Additional metadata extracted during the tagging process, such as parties, dates, and key terms, enrich search relevance. Cognitive technologies even summarize contents, generate topic clusters, and produce a high-dimensional embedding vector for each document to capture nuanced relationships between concepts. This level of semantic understanding allows for more precise search results across billions of documents.
Intelligent Automation
The biggest opportunity lies in leveraging a content taxonomy to power the next generation of intelligent automation solutions. By defining how different document types should be structured, cognitive agents are trained to automatically extract critical insights from any ingested content.
For instance, agents process Service Agreements according to the predefined schema would know to look for fields like Contract Number, Parties, Effective Date, Expiration Date, Payment Terms, etc, and then populate your CRM, procurement, or contract lifecycle system with this critical data without manual data entry.
Additional agents monitor for specific trigger events like approaching expiration dates to initiate renewal workflows or address non-compliance issues. The taxonomy provides a common framework for agents to interact with and leverage insights from diverse content sources for automated process orchestration.
Example Implementation
To demonstrate how this may work in practice, let’s examine a sample legal document taxonomy:
- Legal Data
- Contracts
- Services Agreements
- NDAs
- Partnership Agreements
- Policies
- Data Privacy Policies
- Information Security Policies
- Compliance Reports
- Audit Reports
- Risk Assessment Reports
Now consider a scanned paper contract ingested into the system. Using optical character recognition, it is converted to machine-readable text. The cognitive engine analyzes language patterns and structural elements to recognize it as a legal document containing specific fields like parties, dates, and confidentiality clauses.
It is automatically classified under the “Legal” top-level tag with a sub-type of “Service Agreement.” Key entities, such as company names, individuals, locations, and dates, are extracted.

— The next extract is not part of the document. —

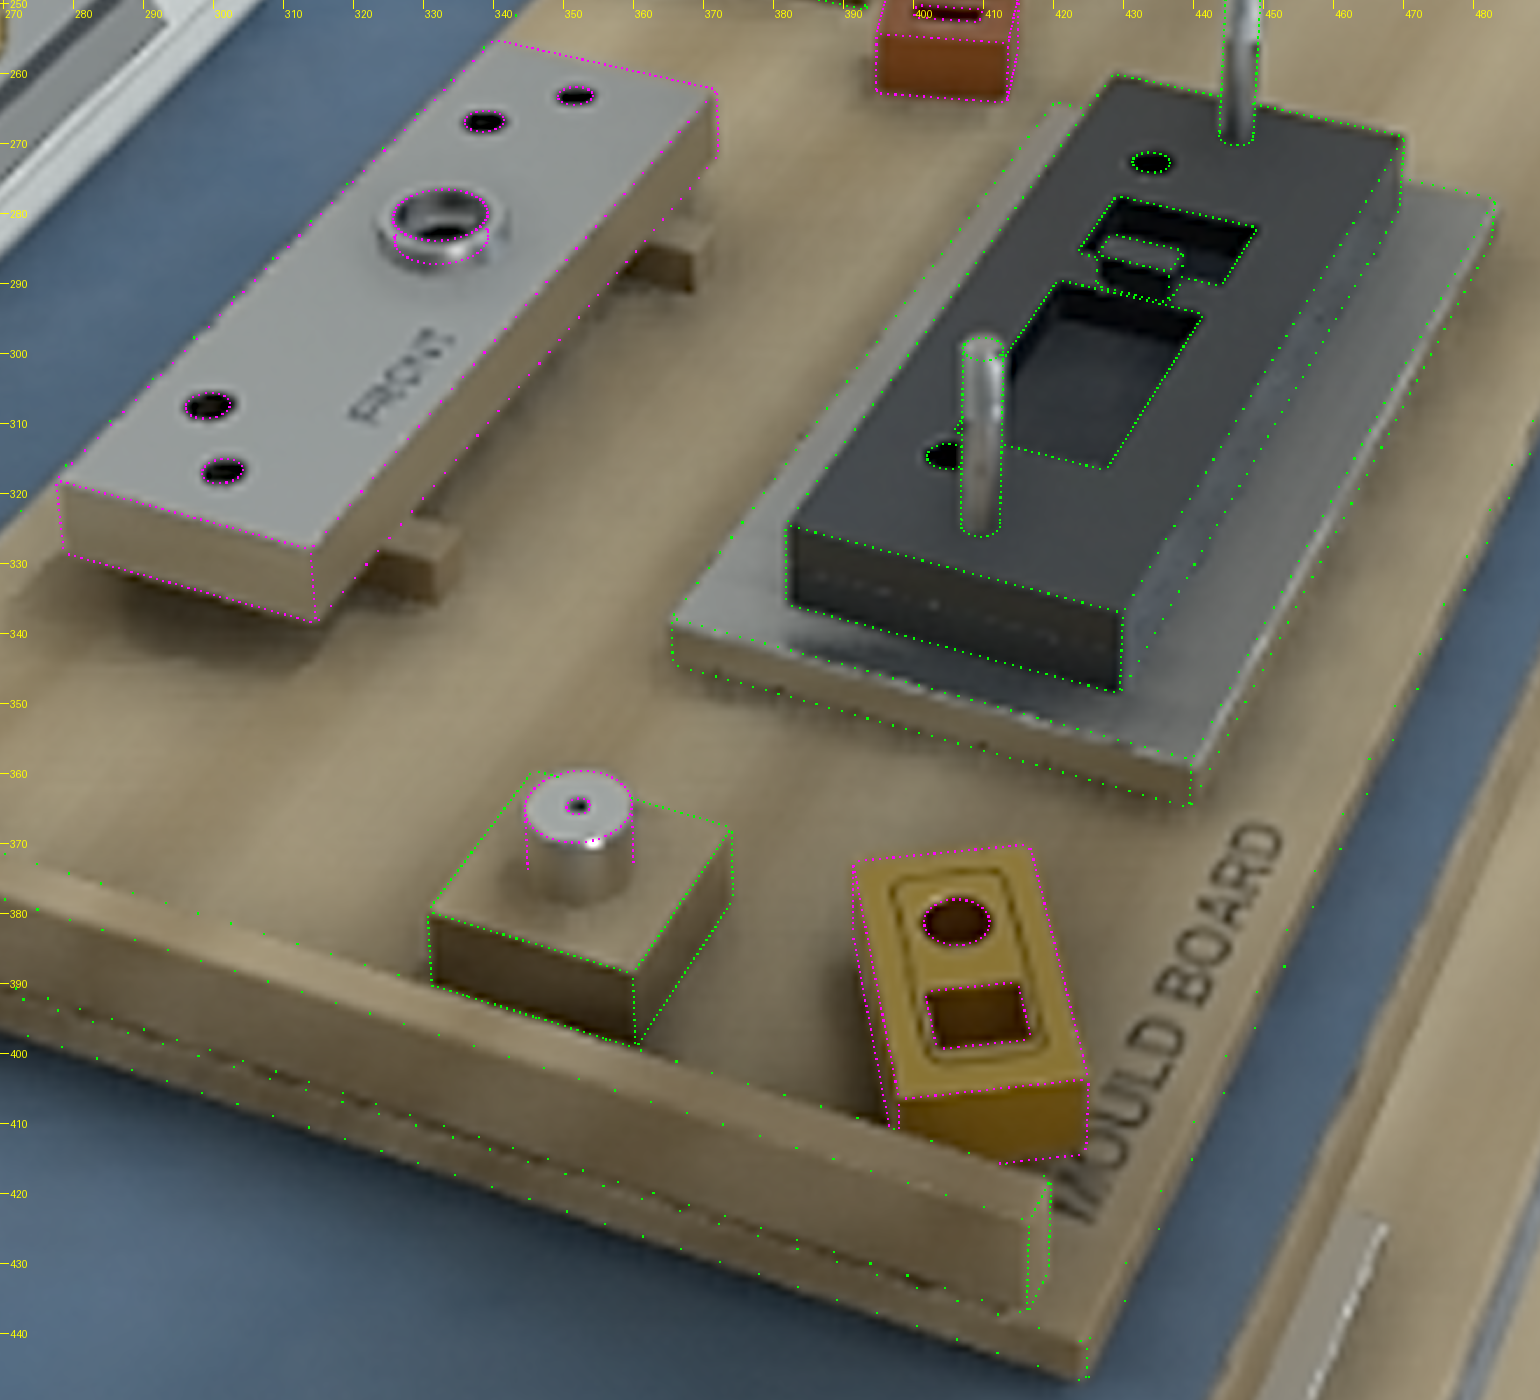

The full text is indexed, while specific fields are structured to populate a CRM. An agent monitoring for expiring contracts sees this one will end in 6 months and schedules renewal reminders.
Users can now find this agreement between the two parties for enterprise search by filtering for the extracted metadata rather than full-text search. The taxonomy allows for more precise classification, retrieval, and automated actions on the content over its entire lifecycle.
Automation today
As organizational data volume and sources continue diversifying, traditional approaches are no longer feasible for effective governance, discovery, and use. A standardized content tagging taxonomy provides the schema for cognitive technologies to understand, process, and leverage this information at scale through machine-readable structures.
Critical data management functions around retention, search, and intelligent automation are achieved by classifying content upfront according to expected document types and attributes. This reduces costs while improving compliance, discovery, and insights. The taxonomy serves as a common framework for both humans and intelligent agents to interact with diverse information sources in a consistent, semantically aware manner. Overall, it establishes the machine-readable foundation for next-generation data-driven organizations.